CSci 1301: Lab 4
Due: Wednesday, October 9th at 11:59pm by e-mail
What to submit
The lab is done in groups of 2 (preferred) or 3. If you did
all three previous labs with the same person, you may not work
with them on this lab. In the beginning of
each file please
write (in comments) the names of all group members.
At the end of the lab please send me and your group
partner(s) all your Racket files as e-mail
attachments. My e-mail is elenam at
morris.umn.edu. The subject of your e-mail must be "1301
Lab 4" followed by "Final" or "Not final", depending on whether this
is a final submission or you are still working on it. If you need to
finish it, make sure to set up a time with your group partner(s) to
finish the lab.
The lab general description
In this lab you will be building upon
the chessboard
example that we
started in class. Your task is to add the functionality as listed
below. Make sure to follow these requirements:
- All functions must have signatures. This includes functions that
we wrote in class.
- Non-image functions must have
check-expect (or check-within) tests. The number of tests
depends on what the function does, but three is usually the
minimum.
- All your structures must be well-documented.
- Use comments as needed to indicate what your program is doing and
why.
- Use constants and helper functions.

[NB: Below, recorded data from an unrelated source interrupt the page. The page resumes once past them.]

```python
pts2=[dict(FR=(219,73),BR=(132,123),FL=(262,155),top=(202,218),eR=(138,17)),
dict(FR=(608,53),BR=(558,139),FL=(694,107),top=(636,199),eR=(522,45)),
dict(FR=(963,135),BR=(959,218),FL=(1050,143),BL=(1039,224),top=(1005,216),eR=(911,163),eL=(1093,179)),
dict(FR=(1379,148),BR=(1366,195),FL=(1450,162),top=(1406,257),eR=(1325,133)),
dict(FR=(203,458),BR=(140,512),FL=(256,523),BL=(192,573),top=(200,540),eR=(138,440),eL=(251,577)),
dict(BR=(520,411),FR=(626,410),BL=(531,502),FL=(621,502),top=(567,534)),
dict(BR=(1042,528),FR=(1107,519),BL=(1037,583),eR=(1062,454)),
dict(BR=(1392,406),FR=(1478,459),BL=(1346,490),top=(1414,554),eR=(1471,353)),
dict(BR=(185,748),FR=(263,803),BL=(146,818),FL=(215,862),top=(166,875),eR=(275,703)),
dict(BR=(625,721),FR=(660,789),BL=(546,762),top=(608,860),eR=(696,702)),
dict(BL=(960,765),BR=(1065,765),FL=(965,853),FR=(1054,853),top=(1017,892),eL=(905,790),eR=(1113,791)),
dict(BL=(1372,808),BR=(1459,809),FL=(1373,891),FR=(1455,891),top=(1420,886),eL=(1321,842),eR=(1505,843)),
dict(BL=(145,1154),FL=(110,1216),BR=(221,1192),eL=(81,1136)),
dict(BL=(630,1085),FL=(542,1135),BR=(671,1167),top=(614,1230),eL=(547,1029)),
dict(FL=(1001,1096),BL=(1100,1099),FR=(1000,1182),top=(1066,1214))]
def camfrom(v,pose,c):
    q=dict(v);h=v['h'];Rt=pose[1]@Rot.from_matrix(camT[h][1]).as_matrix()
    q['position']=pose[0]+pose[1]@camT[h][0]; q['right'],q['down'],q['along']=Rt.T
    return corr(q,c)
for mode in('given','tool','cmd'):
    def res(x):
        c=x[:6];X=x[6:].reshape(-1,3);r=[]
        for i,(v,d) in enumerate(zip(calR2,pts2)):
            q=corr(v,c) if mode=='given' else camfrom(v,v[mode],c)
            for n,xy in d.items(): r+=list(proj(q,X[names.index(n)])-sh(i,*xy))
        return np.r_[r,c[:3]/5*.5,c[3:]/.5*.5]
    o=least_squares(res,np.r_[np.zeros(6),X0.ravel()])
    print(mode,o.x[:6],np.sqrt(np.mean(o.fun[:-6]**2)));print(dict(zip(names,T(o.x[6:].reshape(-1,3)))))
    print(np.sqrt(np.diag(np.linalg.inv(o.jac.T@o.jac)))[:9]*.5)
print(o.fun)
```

Avoid code repetition.
Lab task: finishing the chess example (40 points)
You need to add the following functionality to the chess example:
- Add examples of using the chess coordinates structure.
These coordinates are also known
as algebraic
notation.
- Finish the image of a chess board by adding letters and numbers to
mark columns and rows, respectively.
-
Create a world that starts off with an empty chess board scene.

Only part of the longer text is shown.